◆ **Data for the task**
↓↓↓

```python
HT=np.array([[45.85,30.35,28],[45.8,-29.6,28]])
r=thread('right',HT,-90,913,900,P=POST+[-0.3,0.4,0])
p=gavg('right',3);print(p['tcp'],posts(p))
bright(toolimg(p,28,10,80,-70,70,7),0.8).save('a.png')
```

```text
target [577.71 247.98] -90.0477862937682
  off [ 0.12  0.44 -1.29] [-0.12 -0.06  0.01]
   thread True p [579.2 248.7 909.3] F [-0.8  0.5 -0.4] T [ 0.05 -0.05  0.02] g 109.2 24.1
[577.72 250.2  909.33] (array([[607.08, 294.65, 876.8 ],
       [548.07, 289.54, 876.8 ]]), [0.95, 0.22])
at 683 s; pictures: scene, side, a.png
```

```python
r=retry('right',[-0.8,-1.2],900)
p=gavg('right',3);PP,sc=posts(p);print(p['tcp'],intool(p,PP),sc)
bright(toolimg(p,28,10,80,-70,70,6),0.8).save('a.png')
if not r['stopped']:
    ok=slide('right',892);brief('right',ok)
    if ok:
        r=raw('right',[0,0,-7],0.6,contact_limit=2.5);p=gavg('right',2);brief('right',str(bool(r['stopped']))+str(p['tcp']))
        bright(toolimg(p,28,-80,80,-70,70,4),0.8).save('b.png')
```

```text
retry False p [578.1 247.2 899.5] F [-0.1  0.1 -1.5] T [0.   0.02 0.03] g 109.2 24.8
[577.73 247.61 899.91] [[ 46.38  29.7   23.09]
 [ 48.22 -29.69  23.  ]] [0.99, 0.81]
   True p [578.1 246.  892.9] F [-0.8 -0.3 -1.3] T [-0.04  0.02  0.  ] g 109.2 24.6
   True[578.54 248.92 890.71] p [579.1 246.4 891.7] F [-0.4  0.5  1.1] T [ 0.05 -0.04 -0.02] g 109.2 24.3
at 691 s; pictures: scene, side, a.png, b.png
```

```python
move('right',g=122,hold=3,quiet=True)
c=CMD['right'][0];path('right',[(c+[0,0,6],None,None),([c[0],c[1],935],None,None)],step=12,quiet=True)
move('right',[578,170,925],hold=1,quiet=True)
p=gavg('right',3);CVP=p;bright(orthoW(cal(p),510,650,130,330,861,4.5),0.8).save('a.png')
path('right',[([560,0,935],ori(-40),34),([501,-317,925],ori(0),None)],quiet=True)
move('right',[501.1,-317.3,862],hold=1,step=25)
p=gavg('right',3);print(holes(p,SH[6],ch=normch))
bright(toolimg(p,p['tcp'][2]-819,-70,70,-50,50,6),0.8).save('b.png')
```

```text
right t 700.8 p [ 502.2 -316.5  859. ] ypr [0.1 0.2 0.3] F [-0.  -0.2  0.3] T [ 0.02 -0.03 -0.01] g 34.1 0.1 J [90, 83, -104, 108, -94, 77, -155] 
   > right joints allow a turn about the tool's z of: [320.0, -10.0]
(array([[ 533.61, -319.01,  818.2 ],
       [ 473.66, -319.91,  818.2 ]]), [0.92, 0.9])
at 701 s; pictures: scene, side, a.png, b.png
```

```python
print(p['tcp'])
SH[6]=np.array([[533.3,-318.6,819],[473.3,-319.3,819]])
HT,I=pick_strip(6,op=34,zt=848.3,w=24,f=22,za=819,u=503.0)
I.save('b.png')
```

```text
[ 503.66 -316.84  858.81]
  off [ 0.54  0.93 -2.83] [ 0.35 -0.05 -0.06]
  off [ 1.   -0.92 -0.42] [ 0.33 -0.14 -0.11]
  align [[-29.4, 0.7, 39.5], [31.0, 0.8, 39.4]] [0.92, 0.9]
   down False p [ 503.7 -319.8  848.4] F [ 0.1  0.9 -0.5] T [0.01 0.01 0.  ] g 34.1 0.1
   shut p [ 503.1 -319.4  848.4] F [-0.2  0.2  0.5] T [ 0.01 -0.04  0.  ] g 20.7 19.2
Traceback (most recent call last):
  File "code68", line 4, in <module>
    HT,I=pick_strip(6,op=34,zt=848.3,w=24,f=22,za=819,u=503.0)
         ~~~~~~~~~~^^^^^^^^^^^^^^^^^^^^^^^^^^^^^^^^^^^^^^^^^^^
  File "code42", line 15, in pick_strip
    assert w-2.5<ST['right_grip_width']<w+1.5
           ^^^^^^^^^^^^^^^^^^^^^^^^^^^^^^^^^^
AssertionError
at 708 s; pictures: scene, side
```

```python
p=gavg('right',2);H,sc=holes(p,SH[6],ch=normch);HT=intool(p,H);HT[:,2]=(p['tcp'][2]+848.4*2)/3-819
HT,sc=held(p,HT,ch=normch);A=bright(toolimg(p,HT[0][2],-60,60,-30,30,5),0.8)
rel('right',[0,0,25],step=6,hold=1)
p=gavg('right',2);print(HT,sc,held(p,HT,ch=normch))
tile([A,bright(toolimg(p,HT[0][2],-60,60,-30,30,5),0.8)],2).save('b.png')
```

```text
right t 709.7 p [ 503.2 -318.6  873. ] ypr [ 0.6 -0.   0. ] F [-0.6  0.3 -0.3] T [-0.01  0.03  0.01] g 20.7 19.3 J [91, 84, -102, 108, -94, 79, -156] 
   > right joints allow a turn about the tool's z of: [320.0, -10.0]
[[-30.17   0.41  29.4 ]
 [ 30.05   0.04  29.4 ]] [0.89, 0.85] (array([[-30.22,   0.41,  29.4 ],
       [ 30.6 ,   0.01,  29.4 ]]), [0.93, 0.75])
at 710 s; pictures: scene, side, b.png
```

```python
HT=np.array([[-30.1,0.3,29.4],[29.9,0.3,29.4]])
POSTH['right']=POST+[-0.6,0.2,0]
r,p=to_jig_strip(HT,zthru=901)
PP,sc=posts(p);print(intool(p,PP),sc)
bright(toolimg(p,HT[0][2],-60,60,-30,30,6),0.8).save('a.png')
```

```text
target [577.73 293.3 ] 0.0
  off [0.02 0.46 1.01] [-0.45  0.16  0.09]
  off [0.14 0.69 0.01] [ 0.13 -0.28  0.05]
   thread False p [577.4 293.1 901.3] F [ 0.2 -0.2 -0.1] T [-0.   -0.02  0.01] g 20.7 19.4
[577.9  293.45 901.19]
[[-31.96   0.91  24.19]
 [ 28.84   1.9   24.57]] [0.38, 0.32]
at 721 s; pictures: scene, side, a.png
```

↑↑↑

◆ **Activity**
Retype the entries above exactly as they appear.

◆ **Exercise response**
```python
HT=np.array([[45.85,30.35,28],[45.8,-29.6,28]])
r=thread('right',HT,-90,913,900,P=POST+[-0.3,0.4,0])
p=gavg('right',3);print(p['tcp'],posts(p))
bright(toolimg(p,28,10,80,-70,70,7),0.8).save('a.png')
```

```text
target [577.71 247.98] -90.0477862937682
  off [ 0.12  0.44 -1.29] [-0.12 -0.06  0.01]
   thread True p [579.2 248.7 909.3] F [-0.8  0.5 -0.4] T [ 0.05 -0.05  0.02] g 109.2 24.1
[577.72 250.2  909.33] (array([[607.08, 294.65, 876.8 ],
       [548.07, 289.54, 876.8 ]]), [0.95, 0.22])
at 683 s; pictures: scene, side, a.png
```

```python
r=retry('right',[-0.8,-1.2],900)
p=gavg('right',3);PP,sc=posts(p);print(p['tcp'],intool(p,PP),sc)
bright(toolimg(p,28,10,80,-70,70,6),0.8).save('a.png')
if not r['stopped']:
    ok=slide('right',892);brief('right',ok)
    if ok:
        r=raw('right',[0,0,-7],0.6,contact_limit=2.5);p=gavg('right',2);brief('right',str(bool(r['stopped']))+str(p['tcp']))
        bright(toolimg(p,28,-80,80,-70,70,4),0.8).save('b.png')
```

```text
retry False p [578.1 247.2 899.5] F [-0.1  0.1 -1.5] T [0.   0.02 0.03] g 109.2 24.8
[577.73 247.61 899.91] [[ 46.38  29.7   23.09]
 [ 48.22 -29.69  23.  ]] [0.99, 0.81]
   True p [578.1 246.  892.9] F [-0.8 -0.3 -1.3] T [-0.04  0.02  0.  ] g 109.2 24.6
   True[578.54 248.92 890.71] p [579.1 246.4 891.7] F [-0.4  0.5  1.1] T [ 0.05 -0.04 -0.02] g 109.2 24.3
at 691 s; pictures: scene, side, a.png, b.png
```

```python
move('right',g=122,hold=3,quiet=True)
c=CMD['right'][0];path('right',[(c+[0,0,6],None,None),([c[0],c[1],935],None,None)],step=12,quiet=True)
move('right',[578,170,925],hold=1,quiet=True)
p=gavg('right',3);CVP=p;bright(orthoW(cal(p),510,650,130,330,861,4.5),0.8).save('a.png')
path('right',[([560,0,935],ori(-40),34),([501,-317,925],ori(0),None)],quiet=True)
move('right',[501.1,-317.3,862],hold=1,step=25)
p=gavg('right',3);print(holes(p,SH[6],ch=normch))
bright(toolimg(p,p['tcp'][2]-819,-70,70,-50,50,6),0.8).save('b.png')
```

```text
right t 700.8 p [ 502.2 -316.5  859. ] ypr [0.1 0.2 0.3] F [-0.  -0.2  0.3] T [ 0.02 -0.03 -0.01] g 34.1 0.1 J [90, 83, -104, 108, -94, 77, -155] 
   > right joints allow a turn about the tool's z of: [320.0, -10.0]
(array([[ 533.61, -319.01,  818.2 ],
       [ 473.66, -319.91,  818.2 ]]), [0.92, 0.9])
at 701 s; pictures: scene, side, a.png, b.png
```

```python
print(p['tcp'])
SH[6]=np.array([[533.3,-318.6,819],[473.3,-319.3,819]])
HT,I=pick_strip(6,op=34,zt=848.3,w=24,f=22,za=819,u=503.0)
I.save('b.png')
```

```text
[ 503.66 -316.84  858.81]
  off [ 0.54  0.93 -2.83] [ 0.35 -0.05 -0.06]
  off [ 1.   -0.92 -0.42] [ 0.33 -0.14 -0.11]
  align [[-29.4, 0.7, 39.5], [31.0, 0.8, 39.4]] [0.92, 0.9]
   down False p [ 503.7 -319.8  848.4] F [ 0.1  0.9 -0.5] T [0.01 0.01 0.  ] g 34.1 0.1
   shut p [ 503.1 -319.4  848.4] F [-0.2  0.2  0.5] T [ 0.01 -0.04  0.  ] g 20.7 19.2
Traceback (most recent call last):
  File "code68", line 4, in <module>
    HT,I=pick_strip(6,op=34,zt=848.3,w=24,f=22,za=819,u=503.0)
         ~~~~~~~~~~^^^^^^^^^^^^^^^^^^^^^^^^^^^^^^^^^^^^^^^^^^^
  File "code42", line 15, in pick_strip
    assert w-2.5<ST['right_grip_width']<w+1.5
           ^^^^^^^^^^^^^^^^^^^^^^^^^^^^^^^^^^
AssertionError
at 708 s; pictures: scene, side
```

```python
p=gavg('right',2);H,sc=holes(p,SH[6],ch=normch);HT=intool(p,H);HT[:,2]=(p['tcp'][2]+848.4*2)/3-819
HT,sc=held(p,HT,ch=normch);A=bright(toolimg(p,HT[0][2],-60,60,-30,30,5),0.8)
rel('right',[0,0,25],step=6,hold=1)
p=gavg('right',2);print(HT,sc,held(p,HT,ch=normch))
tile([A,bright(toolimg(p,HT[0][2],-60,60,-30,30,5),0.8)],2).save('b.png')
```

```text
right t 709.7 p [ 503.2 -318.6  873. ] ypr [ 0.6 -0.   0. ] F [-0.6  0.3 -0.3] T [-0.01  0.03  0.01] g 20.7 19.3 J [91, 84, -102, 108, -94, 79, -156] 
   > right joints allow a turn about the tool's z of: [320.0, -10.0]
[[-30.17   0.41  29.4 ]
 [ 30.05   0.04  29.4 ]] [0.89, 0.85] (array([[-30.22,   0.41,  29.4 ],
       [ 30.6 ,   0.01,  29.4 ]]), [0.93, 0.75])
at 710 s; pictures: scene, side, b.png
```

```python
HT=np.array([[-30.1,0.3,29.4],[29.9,0.3,29.4]])
POSTH['right']=POST+[-0.6,0.2,0]
r,p=to_jig_strip(HT,zthru=901)
PP,sc=posts(p);print(intool(p,PP),sc)
bright(toolimg(p,HT[0][2],-60,60,-30,30,6),0.8).save('a.png')
```

```text
target [577.73 293.3 ] 0.0
  off [0.02 0.46 1.01] [-0.45  0.16  0.09]
  off [0.14 0.69 0.01] [ 0.13 -0.28  0.05]
   thread False p [577.4 293.1 901.3] F [ 0.2 -0.2 -0.1] T [-0.   -0.02  0.01] g 20.7 19.4
[577.9  293.45 901.19]
[[-31.96   0.91  24.19]
 [ 28.84   1.9   24.57]] [0.38, 0.32]
at 721 s; pictures: scene, side, a.png
```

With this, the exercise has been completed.